Day Two in Mongolia was filled with excursions to the Terelj
National Park two hours outside the city. On our way there we stopped by a
super market to pick up water and I got a clean version of the Mongolian Meat
Market featured in the Youtube Vice
channel Fresh Off The Boat with Eddie
Huang. On the ride over, I was “stuck” in the van with our professors and
learned about the dissemination of bureaucracy as a system of governance across
the world. We spoke about how bureaucracy was first developed in China and when
the Mongols invaded China they adopted the system of governance and spread it
not only to Russia, but the world. The conquering of Russians by the Mongols
took Russia from modernization in only a western context and pulled them into
Eastern Systems.
That Mongolian Meat Market...do you know what this smells like?
https://www.youtube.com/watch?v=6_QXZM_9RYs
Skip to 1:37
As we drove further away from Ulaan Bataar, there were
smaller cities all confined in the surrounding mountain range. It reminded me
of all the different cities in close proximity to one another in the Bay Area
with San Francisco in the center. In the backyard’s of many of the small houses
that we passed stood gers. This was an interesting way by which Mongolians
reconciled their past traditions from their nomadic lifestyle with the
realities of urbanization.
We made two main stops once we entered Terelj National Park.
The first was to go horseback and camel riding. I was the first to jump on the
two humped Bactrian Camel the critically endangered camel species native to
Mongolia and the Gobi Desert. After I jumped on the back, the camel rose to
stand in waving me backwards and forwards like a piece of paper in the wind.
The ride was fun, but felt very unstable and the camel was also covered in
flies. I wish I could have taken the camel trotting around on my own, but after
a quick loop around the owner set me back down on the mound. After the camel
ride I decided to trot around on the horses with my classmates. This was
also a first, but felt much more natural because the horses felt stable and
lower to the ground. The horses were pretty reluctant to doing what we wanted
because they could tell that we were tourists and did not know how to handle
them. Regardless it was a great experience riding on the horses and trotting
around the hills like a mongol.
Trot Trot Trot
After our horse riding session, we ventured out to a monastery.

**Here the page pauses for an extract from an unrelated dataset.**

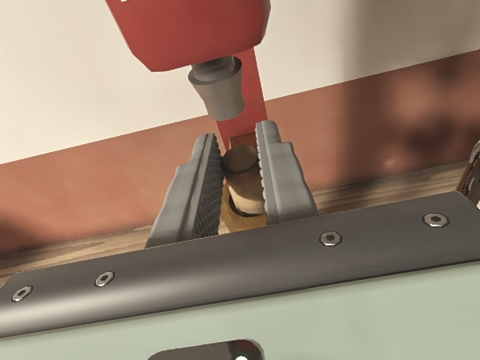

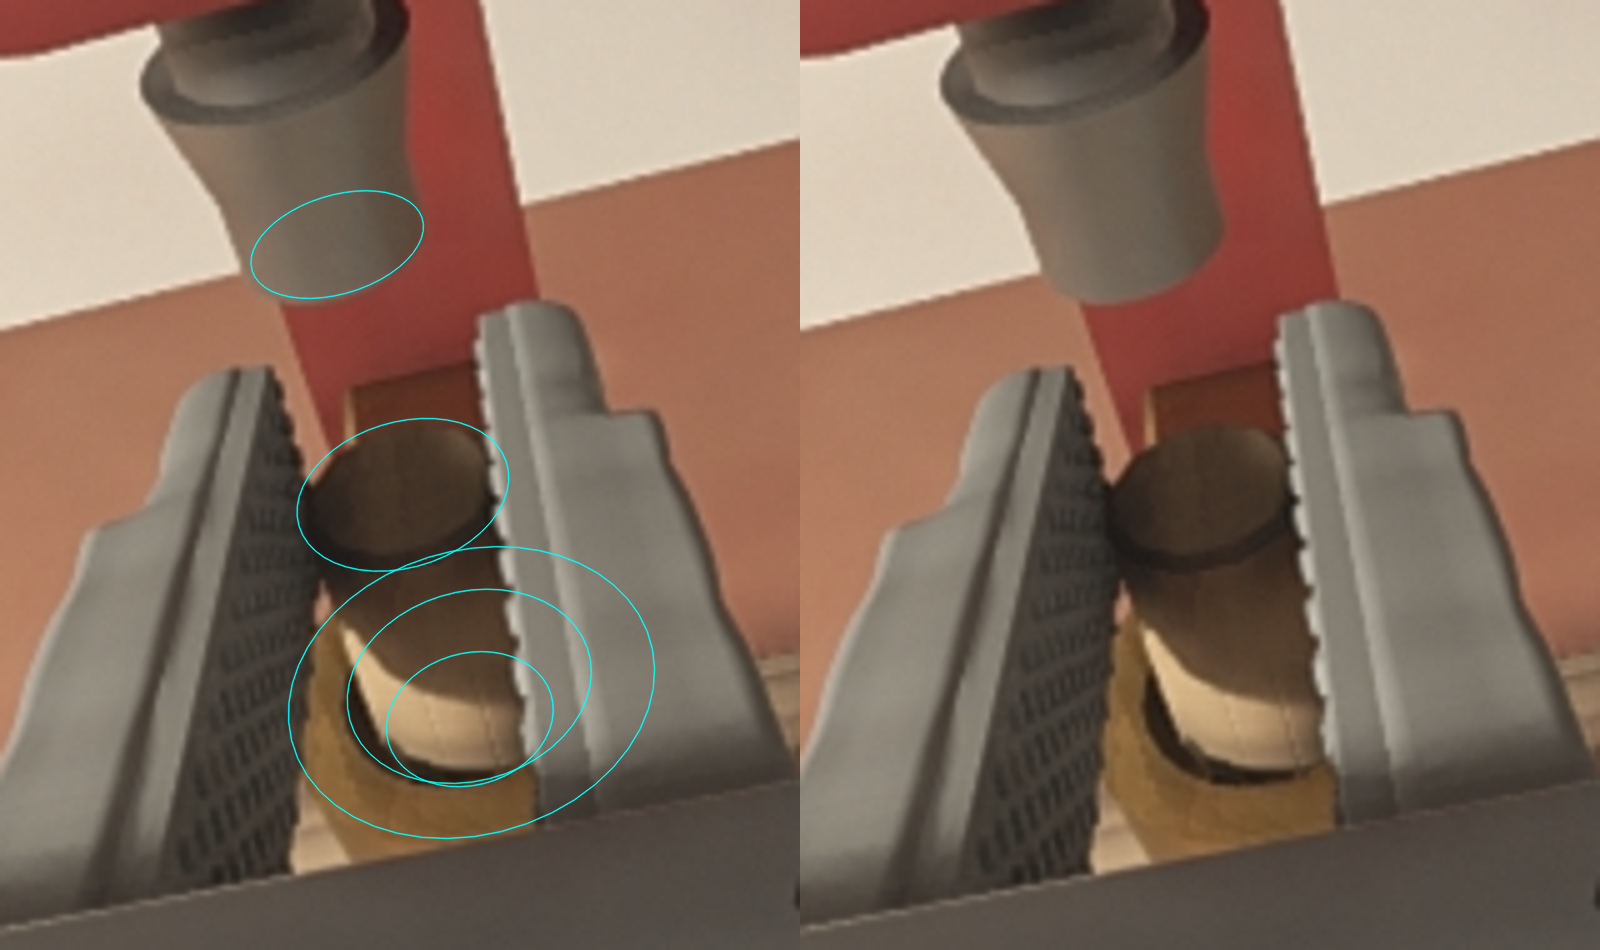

We rode in the van to the base of the hill to East Asian style (門) gate. About three quarters up the side of the
mountain we could see a monastery that overlooked the entire valley. As we made
our way up the hill, there were signs with Buddhist quotes in both Mongolian
and English, catering to the international audience that visited the temple.
After we walked up the path, we climbed up a staircase and arrived on the most
spectacular view of the valley. I then
ventured inside the temple that had the most colorful display of red green blue
and gold. The bright colors were a bit overwhelming for my taste, especially
after enjoying the natural beauty of the hillside. I sat in the corner and lost
myself in the chants of a local making his prayers and then took my turn in
front of the bodhisattva and made my prayers. In that moment the world slowed
down to pause as I had the chance to reflect on what mattered most to me. The
first thing that came to mind was the health and happiness of the most amazing
woman in my life, Mako Mishima Richardson. After that moment, the gears of
life, ambitions and schedules set into motion and I made my way down the hill.
I never considered myself religious, but after spending my time in the
monastery in Terelj and in the Church on the Blood in Ekaterinburg, I realized
the positives of religion on the individual for moments of self-reflection.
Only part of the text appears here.